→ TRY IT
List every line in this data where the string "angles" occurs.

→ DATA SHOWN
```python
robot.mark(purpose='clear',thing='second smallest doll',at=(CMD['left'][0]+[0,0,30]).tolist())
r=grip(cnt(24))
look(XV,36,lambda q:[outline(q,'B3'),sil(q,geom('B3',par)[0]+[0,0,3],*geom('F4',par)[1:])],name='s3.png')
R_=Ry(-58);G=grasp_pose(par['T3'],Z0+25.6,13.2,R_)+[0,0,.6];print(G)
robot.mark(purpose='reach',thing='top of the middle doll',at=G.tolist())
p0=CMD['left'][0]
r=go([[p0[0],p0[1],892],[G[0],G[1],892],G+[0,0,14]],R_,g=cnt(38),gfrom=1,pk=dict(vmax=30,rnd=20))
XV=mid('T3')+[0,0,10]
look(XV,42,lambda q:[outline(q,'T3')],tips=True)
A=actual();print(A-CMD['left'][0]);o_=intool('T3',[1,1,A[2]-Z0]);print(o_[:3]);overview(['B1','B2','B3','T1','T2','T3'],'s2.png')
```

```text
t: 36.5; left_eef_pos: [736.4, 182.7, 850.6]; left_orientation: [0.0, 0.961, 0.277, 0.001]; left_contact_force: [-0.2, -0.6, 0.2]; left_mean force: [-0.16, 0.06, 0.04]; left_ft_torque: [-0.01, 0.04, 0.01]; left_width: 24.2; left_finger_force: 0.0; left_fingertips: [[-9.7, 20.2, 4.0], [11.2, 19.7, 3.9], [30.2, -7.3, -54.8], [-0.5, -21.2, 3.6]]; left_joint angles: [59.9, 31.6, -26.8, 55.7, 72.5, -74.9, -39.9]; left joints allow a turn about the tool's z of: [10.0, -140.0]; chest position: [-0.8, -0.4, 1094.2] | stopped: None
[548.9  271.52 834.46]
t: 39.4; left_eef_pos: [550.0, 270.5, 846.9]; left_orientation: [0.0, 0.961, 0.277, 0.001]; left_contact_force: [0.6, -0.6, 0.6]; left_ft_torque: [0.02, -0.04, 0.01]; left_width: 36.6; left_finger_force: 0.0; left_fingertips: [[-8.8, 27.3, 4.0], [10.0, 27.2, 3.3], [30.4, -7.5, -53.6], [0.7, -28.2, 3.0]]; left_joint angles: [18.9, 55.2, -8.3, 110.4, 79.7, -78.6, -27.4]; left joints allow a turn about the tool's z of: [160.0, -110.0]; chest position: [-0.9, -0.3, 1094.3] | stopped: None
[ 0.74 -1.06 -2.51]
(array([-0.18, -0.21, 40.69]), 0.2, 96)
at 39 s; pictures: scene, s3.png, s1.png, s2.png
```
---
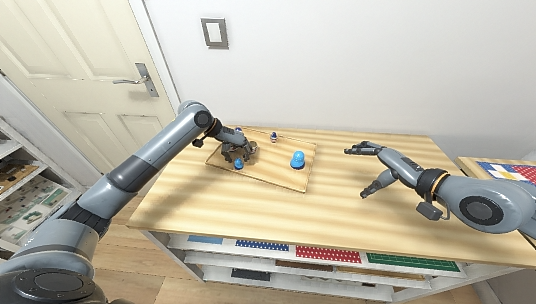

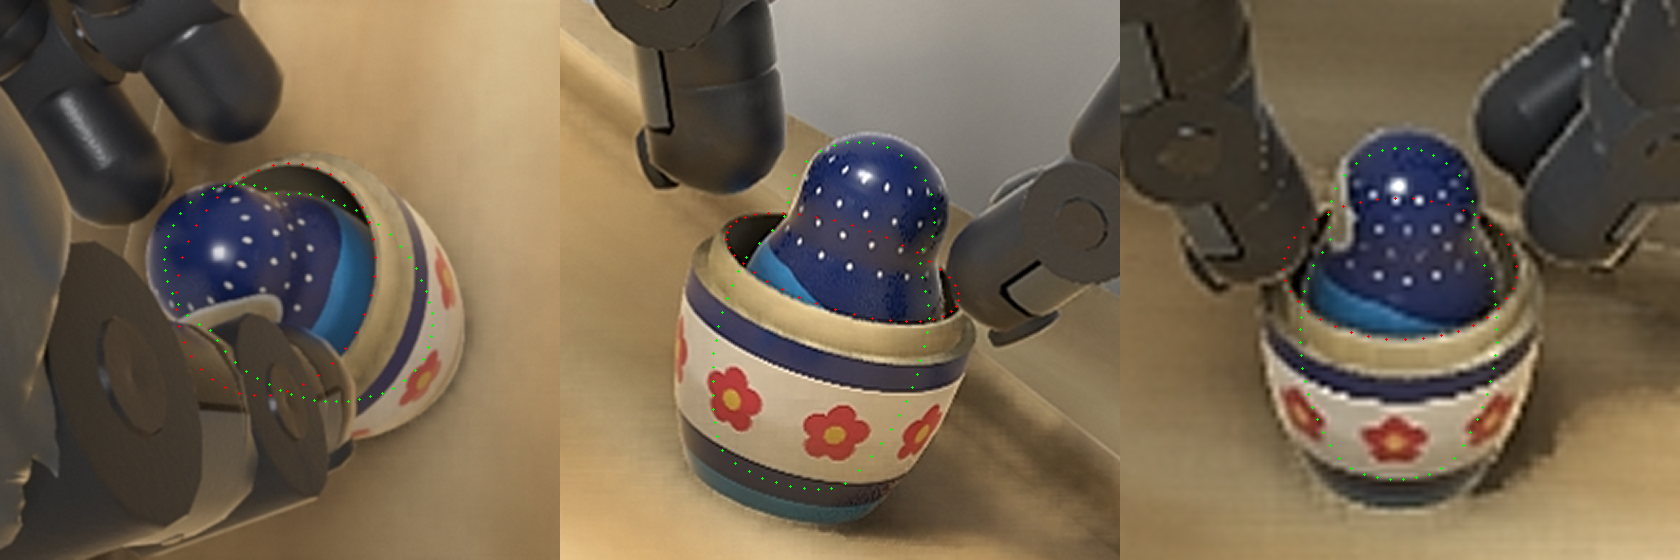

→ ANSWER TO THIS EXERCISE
t: 36.5; left_eef_pos: [736.4, 182.7, 850.6]; left_orientation: [0.0, 0.961, 0.277, 0.001]; left_contact_force: [-0.2, -0.6, 0.2]; left_mean force: [-0.16, 0.06, 0.04]; left_ft_torque: [-0.01, 0.04, 0.01]; left_width: 24.2; left_finger_force: 0.0; left_fingertips: [[-9.7, 20.2, 4.0], [11.2, 19.7, 3.9], [30.2, -7.3, -54.8], [-0.5, -21.2, 3.6]]; left_joint angles: [59.9, 31.6, -26.8, 55.7, 72.5, -74.9, -39.9]; left joints allow a turn about the tool's z of: [10.0, -140.0]; chest position: [-0.8, -0.4, 1094.2] | stopped: None
t: 39.4; left_eef_pos: [550.0, 270.5, 846.9]; left_orientation: [0.0, 0.961, 0.277, 0.001]; left_contact_force: [0.6, -0.6, 0.6]; left_ft_torque: [0.02, -0.04, 0.01]; left_width: 36.6; left_finger_force: 0.0; left_fingertips: [[-8.8, 27.3, 4.0], [10.0, 27.2, 3.3], [30.4, -7.5, -53.6], [0.7, -28.2, 3.0]]; left_joint angles: [18.9, 55.2, -8.3, 110.4, 79.7, -78.6, -27.4]; left joints allow a turn about the tool's z of: [160.0, -110.0]; chest position: [-0.9, -0.3, 1094.3] | stopped: None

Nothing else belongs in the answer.